Devo dire che mi sono stati veramente tanto utili. Capisco che non sia particolarmente rispettoso per tutte quelle persone affermate, che negli anni passati hanno creato cose meravigliose e sono artisti “veri”, anche se considero veri anche quelli presenti sui social, però ecco, penso che ai giorni nostri sia abbastanza normale che ci sia un’attrazione verso questi video.
Su Instagram ci sono persone che ammiro e ammetto che mi piacerebbe essere come loro: mi piace moltissimo una ragazza messicana, @taro.ceramica, ma soprattutto @handandfire, la trovo ammirevole, perché usa elementi completamente naturali come la terra, lavorandola per farla diventare argilla.

C’è qualcuno con cui ti piace confrontarti dopo aver creato qualcosa?

Nel laboratorio a San Lorenzo eravamo in sei e non eravamo sempre tutte insieme, ma c’era una persona che per me è stata come una mentore, Tania. È una ceramista molto brava e lavora la ceramica da tutta la vita. È una delle persone con cui avevo più piacere a condividere le cose, anche per il suo sapere infinito.
La ceramica per me è stata comunque molta condivisione, perché è nata con Daniele, a cui davo lezioni.
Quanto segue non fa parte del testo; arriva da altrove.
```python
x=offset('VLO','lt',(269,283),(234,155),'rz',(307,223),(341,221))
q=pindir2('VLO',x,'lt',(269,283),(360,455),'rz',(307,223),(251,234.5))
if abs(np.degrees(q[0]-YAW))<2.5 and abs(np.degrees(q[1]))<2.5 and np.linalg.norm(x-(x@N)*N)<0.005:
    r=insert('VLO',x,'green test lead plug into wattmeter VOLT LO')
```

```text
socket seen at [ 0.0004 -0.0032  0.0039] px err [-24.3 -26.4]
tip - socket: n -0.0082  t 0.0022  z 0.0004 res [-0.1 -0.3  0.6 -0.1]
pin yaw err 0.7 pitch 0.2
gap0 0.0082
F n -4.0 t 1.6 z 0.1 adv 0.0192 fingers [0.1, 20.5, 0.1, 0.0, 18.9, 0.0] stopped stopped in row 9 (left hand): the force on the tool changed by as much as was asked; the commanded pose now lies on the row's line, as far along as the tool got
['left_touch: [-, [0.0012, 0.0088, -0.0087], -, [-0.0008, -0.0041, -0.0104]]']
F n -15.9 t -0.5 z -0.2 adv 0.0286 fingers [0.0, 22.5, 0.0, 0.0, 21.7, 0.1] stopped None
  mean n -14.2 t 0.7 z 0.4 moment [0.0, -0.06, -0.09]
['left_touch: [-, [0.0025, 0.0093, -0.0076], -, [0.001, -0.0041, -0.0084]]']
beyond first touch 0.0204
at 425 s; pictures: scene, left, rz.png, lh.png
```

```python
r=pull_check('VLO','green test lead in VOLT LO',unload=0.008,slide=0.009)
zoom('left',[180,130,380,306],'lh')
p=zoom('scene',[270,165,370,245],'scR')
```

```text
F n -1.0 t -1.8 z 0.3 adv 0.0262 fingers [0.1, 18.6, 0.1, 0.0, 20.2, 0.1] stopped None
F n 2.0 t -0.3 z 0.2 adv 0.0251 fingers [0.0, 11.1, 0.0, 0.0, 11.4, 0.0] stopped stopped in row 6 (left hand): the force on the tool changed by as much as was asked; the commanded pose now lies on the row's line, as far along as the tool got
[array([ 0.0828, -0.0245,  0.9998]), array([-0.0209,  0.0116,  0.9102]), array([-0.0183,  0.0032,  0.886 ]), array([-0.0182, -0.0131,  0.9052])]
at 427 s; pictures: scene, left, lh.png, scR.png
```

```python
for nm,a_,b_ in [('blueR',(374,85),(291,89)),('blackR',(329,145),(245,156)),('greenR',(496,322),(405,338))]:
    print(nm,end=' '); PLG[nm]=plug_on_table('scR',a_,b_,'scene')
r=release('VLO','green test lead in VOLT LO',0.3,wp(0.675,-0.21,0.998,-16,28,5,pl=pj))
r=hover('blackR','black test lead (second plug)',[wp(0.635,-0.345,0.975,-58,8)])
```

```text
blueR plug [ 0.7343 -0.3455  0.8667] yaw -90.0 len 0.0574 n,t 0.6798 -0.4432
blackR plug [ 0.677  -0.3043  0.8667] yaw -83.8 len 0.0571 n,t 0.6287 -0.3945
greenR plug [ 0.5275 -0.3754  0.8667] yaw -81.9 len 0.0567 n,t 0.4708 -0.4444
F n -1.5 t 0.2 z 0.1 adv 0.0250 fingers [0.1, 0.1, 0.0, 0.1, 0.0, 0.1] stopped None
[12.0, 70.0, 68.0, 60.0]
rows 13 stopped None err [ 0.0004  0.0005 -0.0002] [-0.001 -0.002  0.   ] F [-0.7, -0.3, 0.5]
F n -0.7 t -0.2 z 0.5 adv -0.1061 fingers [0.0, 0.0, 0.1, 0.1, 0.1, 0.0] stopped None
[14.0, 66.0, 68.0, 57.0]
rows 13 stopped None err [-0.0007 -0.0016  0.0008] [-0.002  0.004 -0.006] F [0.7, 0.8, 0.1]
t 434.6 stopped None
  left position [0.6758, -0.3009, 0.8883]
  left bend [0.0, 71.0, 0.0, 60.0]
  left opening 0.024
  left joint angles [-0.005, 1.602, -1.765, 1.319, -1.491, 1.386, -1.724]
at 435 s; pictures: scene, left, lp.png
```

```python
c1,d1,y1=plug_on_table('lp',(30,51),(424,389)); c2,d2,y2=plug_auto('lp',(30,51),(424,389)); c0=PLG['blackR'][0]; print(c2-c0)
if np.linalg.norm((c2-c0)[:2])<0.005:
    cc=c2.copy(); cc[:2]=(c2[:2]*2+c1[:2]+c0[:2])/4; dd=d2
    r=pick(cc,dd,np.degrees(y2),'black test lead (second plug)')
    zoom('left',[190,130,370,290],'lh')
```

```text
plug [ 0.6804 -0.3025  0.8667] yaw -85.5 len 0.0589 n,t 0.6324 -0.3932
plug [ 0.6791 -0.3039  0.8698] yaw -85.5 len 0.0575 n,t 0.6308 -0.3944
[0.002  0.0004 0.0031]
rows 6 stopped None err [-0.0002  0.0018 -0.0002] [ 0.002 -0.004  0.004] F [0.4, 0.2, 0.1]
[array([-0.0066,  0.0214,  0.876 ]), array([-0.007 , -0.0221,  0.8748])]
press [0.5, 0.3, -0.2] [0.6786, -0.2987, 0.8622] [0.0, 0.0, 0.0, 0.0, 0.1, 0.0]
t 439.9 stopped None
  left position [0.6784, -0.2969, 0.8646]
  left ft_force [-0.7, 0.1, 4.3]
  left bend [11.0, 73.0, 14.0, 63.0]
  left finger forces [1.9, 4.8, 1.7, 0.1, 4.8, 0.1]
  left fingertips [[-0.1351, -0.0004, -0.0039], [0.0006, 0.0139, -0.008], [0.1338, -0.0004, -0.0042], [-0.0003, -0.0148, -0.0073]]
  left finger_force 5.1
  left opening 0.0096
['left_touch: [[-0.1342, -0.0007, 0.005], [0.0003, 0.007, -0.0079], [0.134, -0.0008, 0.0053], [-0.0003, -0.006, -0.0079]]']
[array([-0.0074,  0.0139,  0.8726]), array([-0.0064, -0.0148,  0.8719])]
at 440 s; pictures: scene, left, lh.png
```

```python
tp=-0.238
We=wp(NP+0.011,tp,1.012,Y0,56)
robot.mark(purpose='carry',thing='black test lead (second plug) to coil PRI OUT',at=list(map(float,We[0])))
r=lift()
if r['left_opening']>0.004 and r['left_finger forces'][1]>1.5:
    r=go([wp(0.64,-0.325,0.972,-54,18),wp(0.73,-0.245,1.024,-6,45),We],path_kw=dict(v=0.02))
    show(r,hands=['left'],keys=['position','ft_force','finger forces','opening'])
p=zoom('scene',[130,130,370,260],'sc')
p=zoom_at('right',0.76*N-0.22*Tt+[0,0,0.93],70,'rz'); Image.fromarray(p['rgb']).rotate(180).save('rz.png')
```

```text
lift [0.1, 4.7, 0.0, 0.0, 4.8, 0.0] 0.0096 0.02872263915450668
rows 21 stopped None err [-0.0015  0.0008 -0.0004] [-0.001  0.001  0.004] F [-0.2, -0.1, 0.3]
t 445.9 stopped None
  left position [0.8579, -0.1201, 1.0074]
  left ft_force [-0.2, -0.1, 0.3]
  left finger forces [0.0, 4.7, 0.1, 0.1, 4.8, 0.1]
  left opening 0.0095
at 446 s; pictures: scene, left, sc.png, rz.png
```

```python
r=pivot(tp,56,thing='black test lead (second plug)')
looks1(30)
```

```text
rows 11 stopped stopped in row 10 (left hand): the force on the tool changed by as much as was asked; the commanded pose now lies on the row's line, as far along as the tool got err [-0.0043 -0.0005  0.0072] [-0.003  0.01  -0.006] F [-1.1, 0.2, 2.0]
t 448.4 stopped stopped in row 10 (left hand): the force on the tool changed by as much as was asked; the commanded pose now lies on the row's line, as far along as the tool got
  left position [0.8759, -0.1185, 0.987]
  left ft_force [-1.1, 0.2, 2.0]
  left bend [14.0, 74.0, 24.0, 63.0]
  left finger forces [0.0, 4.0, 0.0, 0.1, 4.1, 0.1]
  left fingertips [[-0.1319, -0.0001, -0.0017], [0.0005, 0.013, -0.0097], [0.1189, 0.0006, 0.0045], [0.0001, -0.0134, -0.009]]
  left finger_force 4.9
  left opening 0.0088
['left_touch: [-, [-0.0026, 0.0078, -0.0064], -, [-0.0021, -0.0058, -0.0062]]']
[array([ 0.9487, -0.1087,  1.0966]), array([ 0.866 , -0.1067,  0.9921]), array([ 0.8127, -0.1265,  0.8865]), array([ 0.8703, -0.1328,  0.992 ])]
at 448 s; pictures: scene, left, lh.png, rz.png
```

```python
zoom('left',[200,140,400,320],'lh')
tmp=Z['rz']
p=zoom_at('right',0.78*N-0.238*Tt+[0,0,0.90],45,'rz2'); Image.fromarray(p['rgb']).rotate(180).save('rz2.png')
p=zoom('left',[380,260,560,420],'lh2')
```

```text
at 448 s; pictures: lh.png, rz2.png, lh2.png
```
Durante la pandemia ci riunivamo con amici a casa per realizzare cose assieme. Poi mi è sempre piaciuto condividere con gli altri ciò che sapevo, perciò insegnare agli altri o creare assieme cose.

Qual è la cosa a cui sei più legata che hai creato e quella che ti piacerebbe creare?

La cosa che ho già creato è sicuramente il vaso con un buco nel mezzo, una delle forme di cui sono più soddisfatta tra quelle che ho realizzato. Sono una persona a cui piace porsi obiettivi e, anche se ci metto il mio tempo, sono testarda e ci tengo a realizzarli. Per giunta, sembra semplice ma con l’argilla non è mai come sembra, perché ha una sua anima e fa un po’ come vuole lei.
Tra ciò che vorrei creare invece ci sono molte forme animali, che ho in testa da un po’ e che non ho mai esplorato o messo in pratica.

C’è qualcosa che ti spaventa tantissimo dell’essere una ceramista?

Sì, tutto [ride, ndr].
È già di per sé un cambiamento di vita piuttosto grande quello che ho fatto. Per giunta sono in una paese che non è il mio e mi spaventa essere percepita dagli altri ceramisti come la concorrenza, l’elemento ostile. Certo, grazie a Clara, la mia amica con cui stiamo risistemando il laboratorio, abbiamo già creato una piccola rete di amicizie e non è la prima volta che vengo qui, ma il timore c’è, soprattutto all’inizio. Però sono abbastanza fiduciosa: mi spaventa tutto, ma ho anche tanta voglia di mettermi in gioco.